Acting Attorney General, Sally Yates, was fired by President Trump on Monday. It happened only hours after she announced that the department would not pursue his controversial executive order in suspending the entry of refugees and travellers from Muslim-dominated countries.
The White House released a statement pertaining the action, announcing that Yates have "betrayed the Department of Justice by refusing to enforce a legal order that is designed to protect the citizens of the United States". The statement added that it is time to "get serious about protecting the country", according to CNN.
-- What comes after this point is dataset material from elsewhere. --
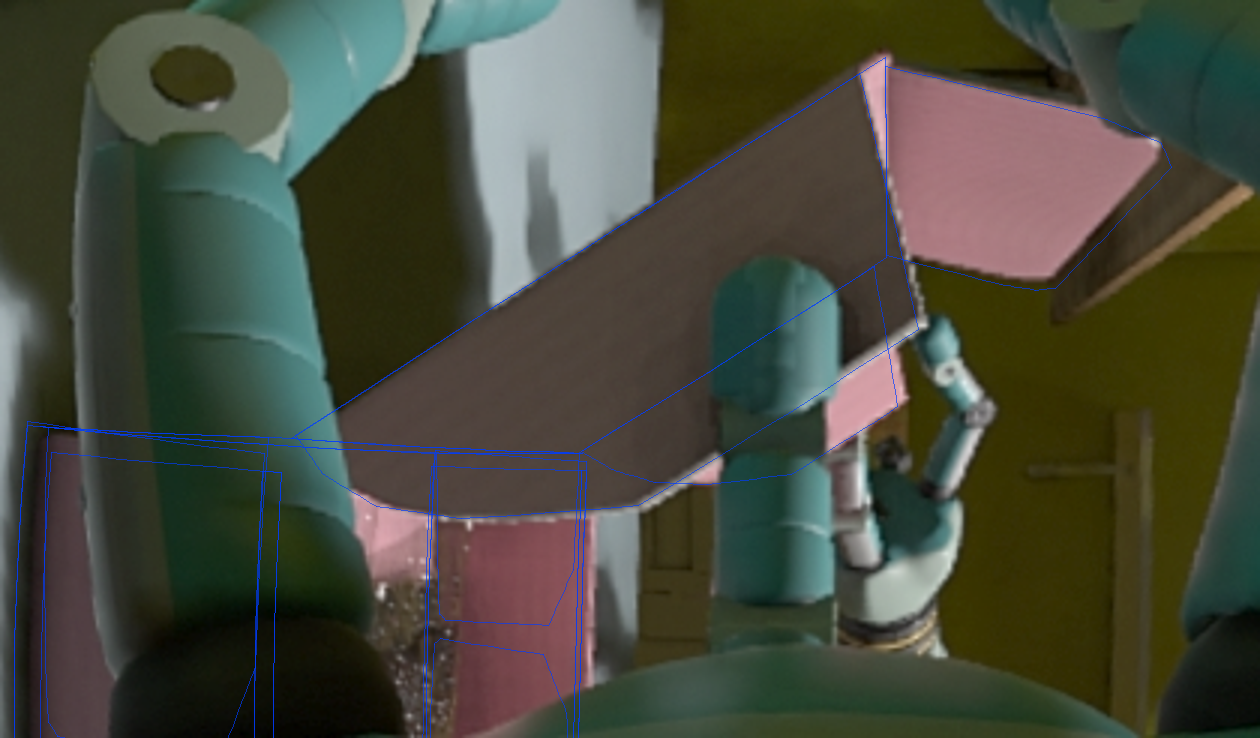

Yates who was fired after sending a letter to the Justice Department lawyers, questioned the lawfulness of Trump's executive order. She emphasized that her responsibility is to not only ensure that the Department of Justice is legally defensible, but to also inform what the law is after consideration of all the facts.
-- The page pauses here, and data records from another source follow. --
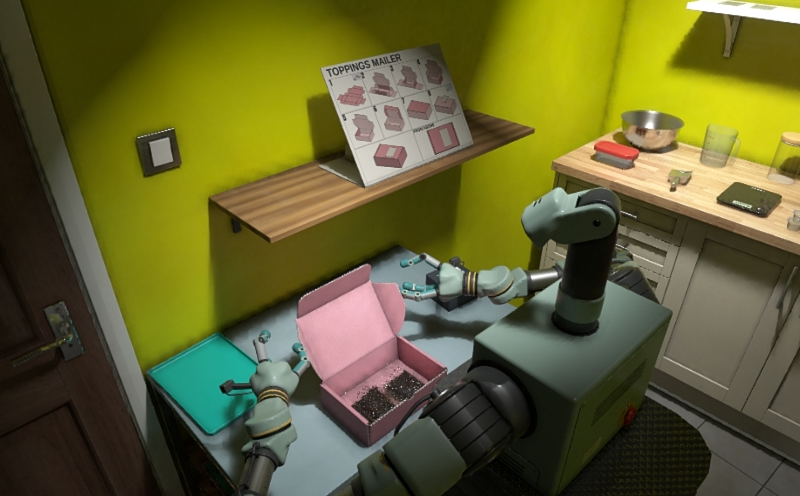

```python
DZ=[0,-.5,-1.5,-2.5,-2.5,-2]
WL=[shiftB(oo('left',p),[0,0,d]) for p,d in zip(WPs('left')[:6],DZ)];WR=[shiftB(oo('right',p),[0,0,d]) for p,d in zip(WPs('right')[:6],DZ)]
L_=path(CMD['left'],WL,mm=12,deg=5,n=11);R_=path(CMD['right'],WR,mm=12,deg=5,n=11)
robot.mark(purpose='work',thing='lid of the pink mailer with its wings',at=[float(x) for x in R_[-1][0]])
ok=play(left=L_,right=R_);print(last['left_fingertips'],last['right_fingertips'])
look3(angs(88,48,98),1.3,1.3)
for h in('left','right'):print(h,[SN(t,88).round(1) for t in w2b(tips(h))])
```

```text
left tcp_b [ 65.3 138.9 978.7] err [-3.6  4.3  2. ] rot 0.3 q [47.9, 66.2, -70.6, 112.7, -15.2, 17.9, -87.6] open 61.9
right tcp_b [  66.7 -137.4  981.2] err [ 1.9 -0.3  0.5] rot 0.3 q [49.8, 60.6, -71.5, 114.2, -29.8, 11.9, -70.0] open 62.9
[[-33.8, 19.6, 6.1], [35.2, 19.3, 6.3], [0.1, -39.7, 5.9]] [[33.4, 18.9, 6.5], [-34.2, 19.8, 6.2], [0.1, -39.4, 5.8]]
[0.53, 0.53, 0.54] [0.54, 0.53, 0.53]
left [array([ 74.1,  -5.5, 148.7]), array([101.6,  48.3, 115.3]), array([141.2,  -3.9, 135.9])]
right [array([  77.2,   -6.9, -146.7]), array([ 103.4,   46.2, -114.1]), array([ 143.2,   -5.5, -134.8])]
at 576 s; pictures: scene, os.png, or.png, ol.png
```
"At present, I am not truly convinced that the defense of the executive order is consistent with these responsibilities, nor am I convinced that the executive order is lawful," she wrote in the letter. "As long as I am the acting attorney general, the Department of Justice will not present arguments in defense of the executive order until I become convinced that it is appropriate to do so."
Yates was originally retained from the Obama administration because Sen. Jeff Sessions, Trump's nominee for attorney general, has yet to be confirmed. No other senior Justice Department officials have been appointed either. Therefore, her firing is expected to cause an uproar within the department.
Trump replaced Yates with Dana J. Boente, a three-decade serving veteran of the Justice Department. She was first appointed in 2015 by former President Barack Obama as U.S. attorney for the eastern district of Virginia.